Subaru's latest Impreza has been to fuel school where it has jumped from the rear of the class to close to the front row. The new model drinks much less than its predecessors.
The sedan and hatch are the same price and available in three trim levels, all well equipped. They are the 2.0i at $23,990 (CVT 26,490), the 2.0i-L $26,990 (CVT $29,490) and the 2.0i-S CVT $31,490.
Explore the 2012 Subaru Impreza range
Standard fittings include seven airbags, stability control, all-wheel drive, five-star crash rating, automatic airconditioning, steering wheel audio and cruise controls, Bluetooth, iPod and USB connection and a multi-function display.
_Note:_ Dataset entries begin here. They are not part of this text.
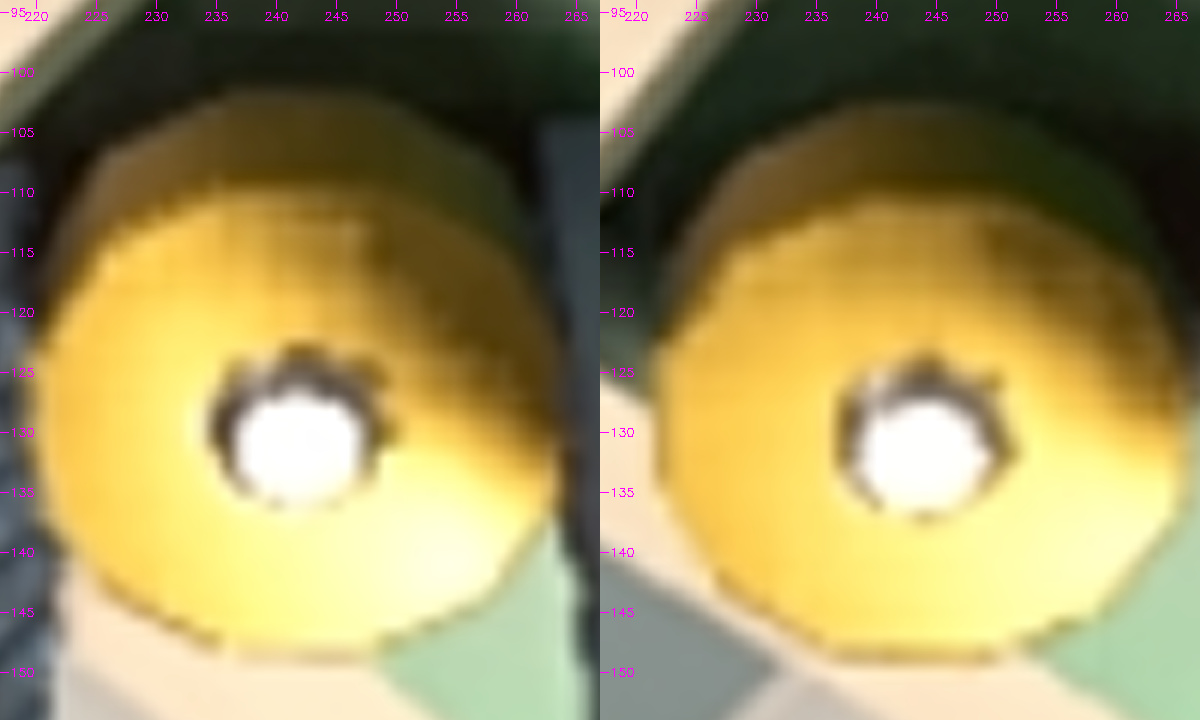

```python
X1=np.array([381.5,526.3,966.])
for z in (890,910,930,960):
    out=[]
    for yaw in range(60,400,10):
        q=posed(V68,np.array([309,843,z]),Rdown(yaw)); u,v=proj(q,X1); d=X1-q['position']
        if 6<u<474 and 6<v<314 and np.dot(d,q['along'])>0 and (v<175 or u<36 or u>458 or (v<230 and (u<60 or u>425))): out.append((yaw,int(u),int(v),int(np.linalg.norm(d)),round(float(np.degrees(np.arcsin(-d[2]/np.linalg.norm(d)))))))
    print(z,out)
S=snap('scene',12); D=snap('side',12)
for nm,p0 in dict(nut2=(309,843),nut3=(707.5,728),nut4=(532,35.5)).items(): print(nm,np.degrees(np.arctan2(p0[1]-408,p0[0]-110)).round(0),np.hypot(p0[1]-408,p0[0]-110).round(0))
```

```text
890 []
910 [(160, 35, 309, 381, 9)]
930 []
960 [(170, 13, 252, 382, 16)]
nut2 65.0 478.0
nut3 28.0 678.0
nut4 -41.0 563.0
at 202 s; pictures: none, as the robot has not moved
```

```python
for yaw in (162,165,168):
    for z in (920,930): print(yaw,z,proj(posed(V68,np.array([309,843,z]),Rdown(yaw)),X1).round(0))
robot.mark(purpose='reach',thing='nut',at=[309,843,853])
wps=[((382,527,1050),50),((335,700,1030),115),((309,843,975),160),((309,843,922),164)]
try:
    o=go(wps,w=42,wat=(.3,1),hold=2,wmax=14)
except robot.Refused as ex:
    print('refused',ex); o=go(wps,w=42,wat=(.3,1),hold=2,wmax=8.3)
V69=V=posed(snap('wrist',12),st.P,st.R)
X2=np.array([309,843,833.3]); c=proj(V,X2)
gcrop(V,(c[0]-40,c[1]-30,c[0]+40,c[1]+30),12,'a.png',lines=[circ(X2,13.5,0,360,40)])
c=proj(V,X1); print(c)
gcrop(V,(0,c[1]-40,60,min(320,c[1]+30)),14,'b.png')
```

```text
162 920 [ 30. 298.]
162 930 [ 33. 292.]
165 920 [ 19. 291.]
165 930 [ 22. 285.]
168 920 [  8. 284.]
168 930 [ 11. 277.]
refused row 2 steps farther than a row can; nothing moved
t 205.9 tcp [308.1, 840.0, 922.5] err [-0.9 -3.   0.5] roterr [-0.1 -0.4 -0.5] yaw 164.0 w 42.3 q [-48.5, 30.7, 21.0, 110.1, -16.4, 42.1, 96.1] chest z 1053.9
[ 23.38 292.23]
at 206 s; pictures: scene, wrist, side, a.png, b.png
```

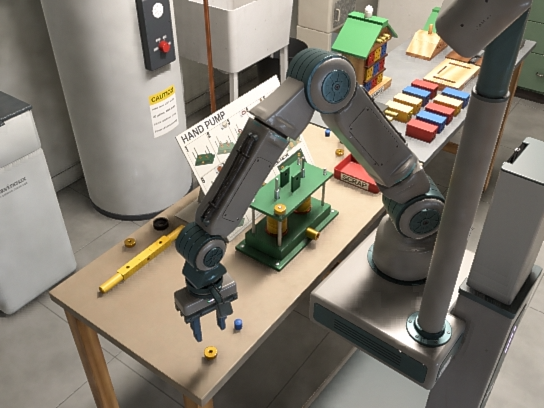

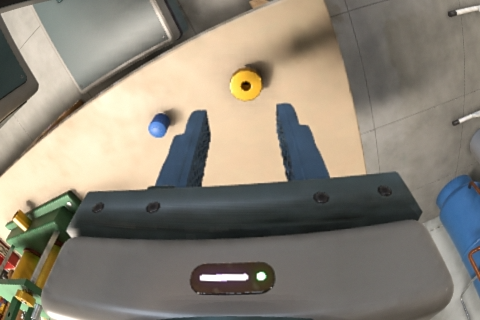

The 2.0i-L adds a reversing camera, dual-zone climate control, 16-inch alloy wheels, an upgraded display, fog lights, rear privacy glass, and a leather trimmed steering wheel and gear shift. The 2.0i-S adds 17-inch alloy wheels, alloy pedals, upgraded speedometer and trim, side skirts and indicators in the mirrors.
A $3000 option pack on the 2.0i-L adds satellite navigation and a sunroof and a $4000 option pack on the 2.0i-S adds satellite navigation, a sunroof, leather trim and a power driver's seat.
The six-speed manual version sips just 7.1l/100km, a 20 per cent improvement, and the new constantly variable transmission version, a first for the Impreza, does even better at 6.8l/100km or 22 per cent less.
These gains are even more impressive considering the Impreza is the only model in the small car class to come with the security of all-wheel drive. The savings come from a more efficient version of the 2.0-litre boxer engine, taller gearing, engine stop/start on idle and electric power steering.
Output from the new longer stroke engine is unchanged at 110kW and 196Nm with peak power coming in at 6200rpm (200rpm lower) and peak torque at 4200rpm (1000rpm higher).
Subaru says this gives the engine more pull in the low and middle speed ranges, but that's not how it feels in the manual version, which needs 2500-3000rpm in hand to respond mid-range despite having six speeds instead of five. Now in its fourth generation, the new model is all about refinement and adding new features with no change in prices.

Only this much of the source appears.